Page 2 of Outbreak Protocol
CHAPTER TWO
Day One
FELIX
I've been on my feet for nine hours straight when the doors to the emergency department burst open again. The paramedics wheel in an elderly woman, her face contorted in pain, oxygen mask fogging with each laboured breath.
"Seventy-eight-year-old female, crushing chest pain radiating to left arm, began forty minutes ago," the paramedic reports, already connecting monitoring leads. "Nitro administered en route with minimal relief. BP 165/95, pulse 112, oxygen 91% on four litres.”
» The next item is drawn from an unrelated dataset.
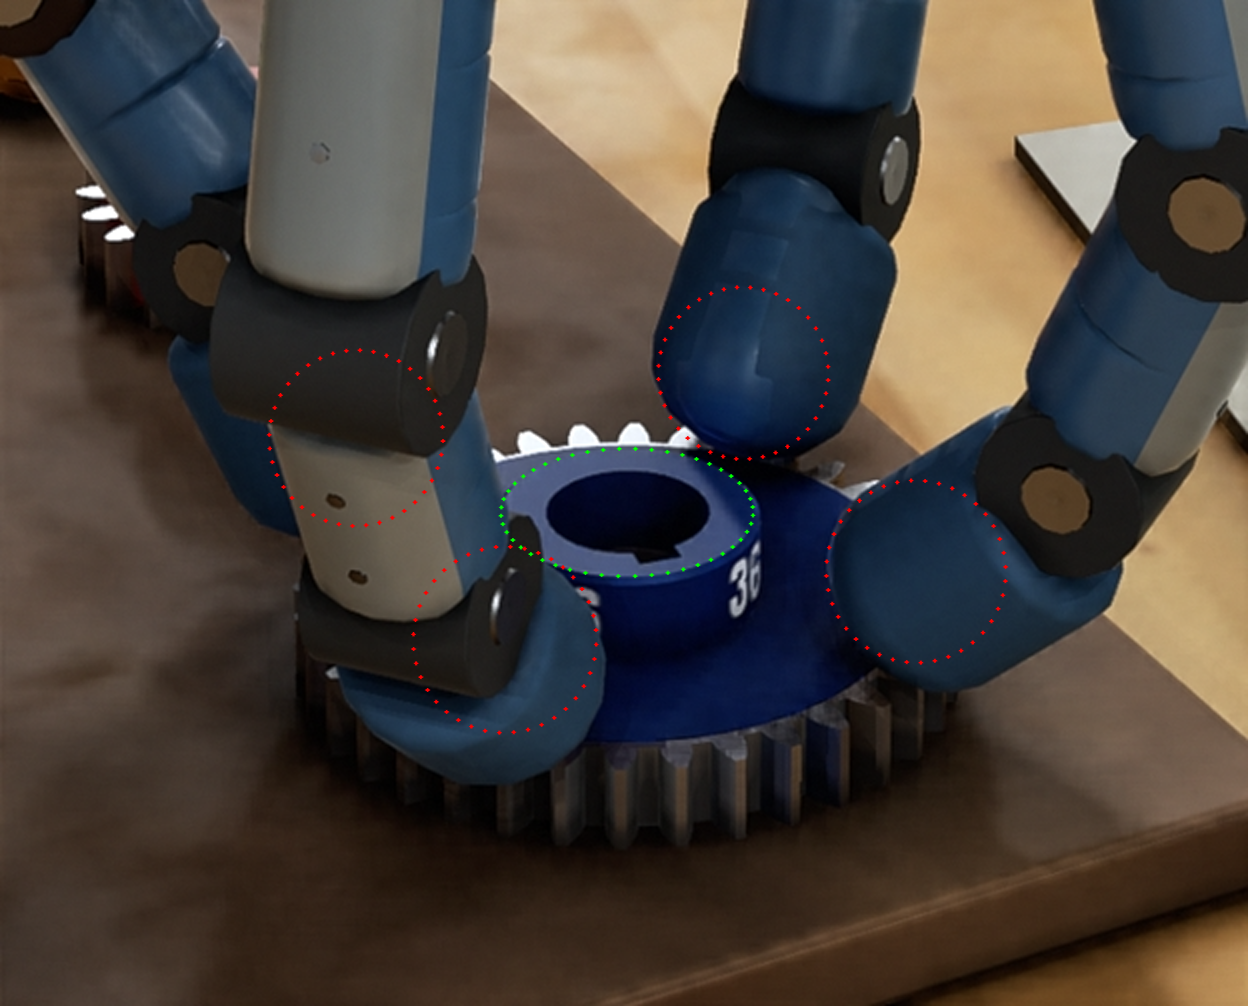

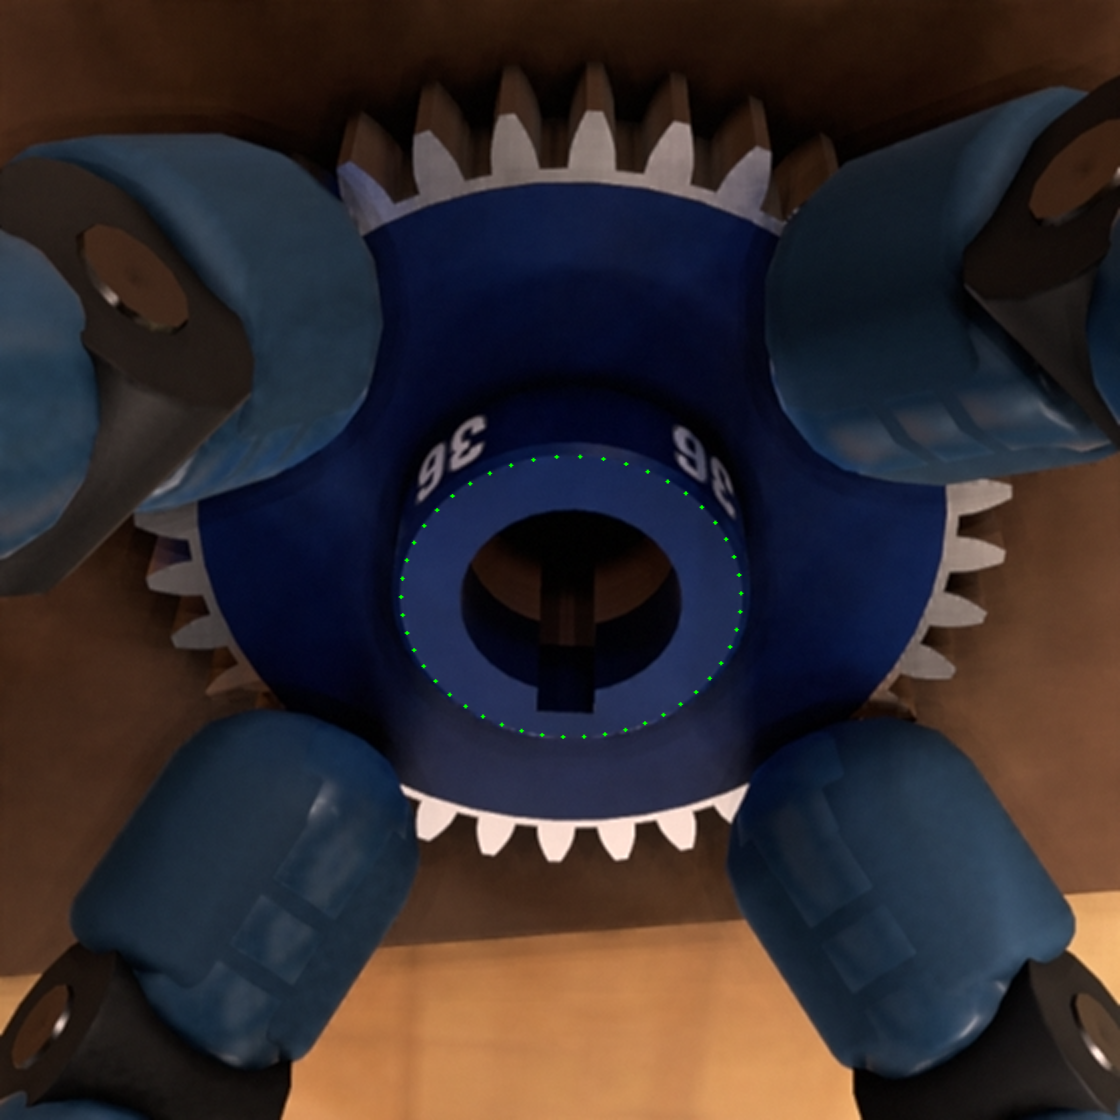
I place my stethoscope on her chest, glancing at her name on the nearby medical chart. "Frau Weber, I'm Dr. Müller. We're going to take good care of you."
Her eyes find mine, wide with fear. I place my hand over hers and squeeze gently. "I know you're scared. That's normal. But you're exactly where you need to be right now."
The monitors spring to life, displaying the telltale ST elevation on her ECG .
"Call cardiology for immediate catheterization," I tell the nurse while I quickly examine the patient. "Frau Weber, you're having a heart attack. We need to open the blocked vessel quickly. The cardiologist will thread a tiny tube through your wrist to fix the blockage."
"Am I going to die?" Her voice trembles.
I lean closer. "Not if I have anything to say about it. My mother had the same procedure last year. She's back to tending her garden and complaining about my father's snoring."
A ghost of a smile crosses her lips as the cardiology team arrives.
"STEMI, anterior wall, pain began forty minutes ago. She's prepped and ready," I report, helping transfer her to their gurney.
"Thanks, Felix," Dr. Reiner says. "Good catch."
I nod and move immediately to the next cubicle, where a six-year-old boy sits clutching a teddy bear, tears streaming down his flushed cheeks.
"Hey there, buddy." I crouch to his eye level. "I'm Felix. What's your bear's name?"
"Bruno," he whispers, clutching the stuffed animal tighter.
"Is Bruno feeling sick too?" I ask, pulling out my stethoscope.
The boy nods solemnly.
"Well, I better examine both of you then." I place the stethoscope on the bear's chest first. "Hmm, Bruno's heart sounds perfect. Very strong." I wink at the mother, who watches with grateful exhaustion. "Now your turn."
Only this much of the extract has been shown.